You should also be sure that new hires understand what they’re signing up for. If the job requires late nights, travel, and weekend work, be sure to let them know upfront. People quit jobs that turn out to be different from their expectations. Speaking of which, a good exit interview can help you flush out the problems. Here is an infographic from our friends at Blink to help you:
2. Pay competitive wages.
Do a little research, and make sure you are paying at least as much as your competitors. Look for good HR Software that offers compensation management and research tools.
3. Provide the best company culture.
A good workplace culture is important to retaining employees. You want your employees to view your company as a comfortable, positive place to work. They should enjoy being around their coworkers, and feel supported with all the training and resources they need to do their job properly.

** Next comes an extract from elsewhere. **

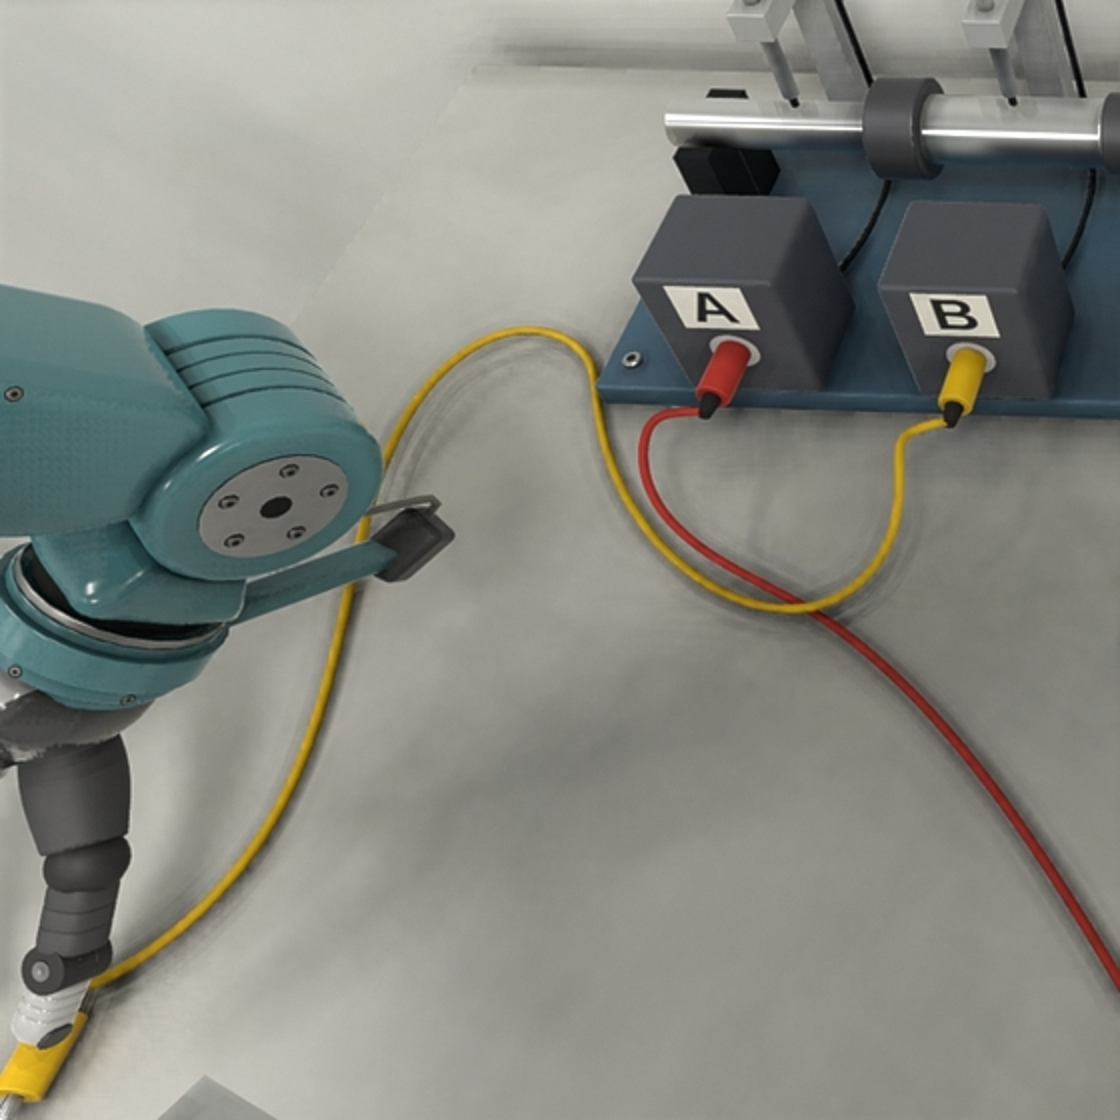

4. Offer praise and recognition for a job well done.
Everyone wants to know when their work is appreciated, and your employees are no different. If you can afford it, you can offer financial incentives. But public praise or even a simple “thank you” will work pretty well too.
5. Help them advance their careers.
One of the primary reasons that people leave their jobs is to advance their careers. If you want to prevent this from happening at your company, there’s a simple solution to that. Give them opportunities to advance!
This is especially important with your top performers. Ask them where they would like to see themselves in a year, two years, and so on. Then help them lay out a plan to get there within your company. When people feel like their boss is invested in their personal futures, they tend to want to stay where they are.
Every employer will have at least some turnover. But your goal should be to have the highest employee retention rate as possible. Follow these guidelines to give your employee retention rates a boost.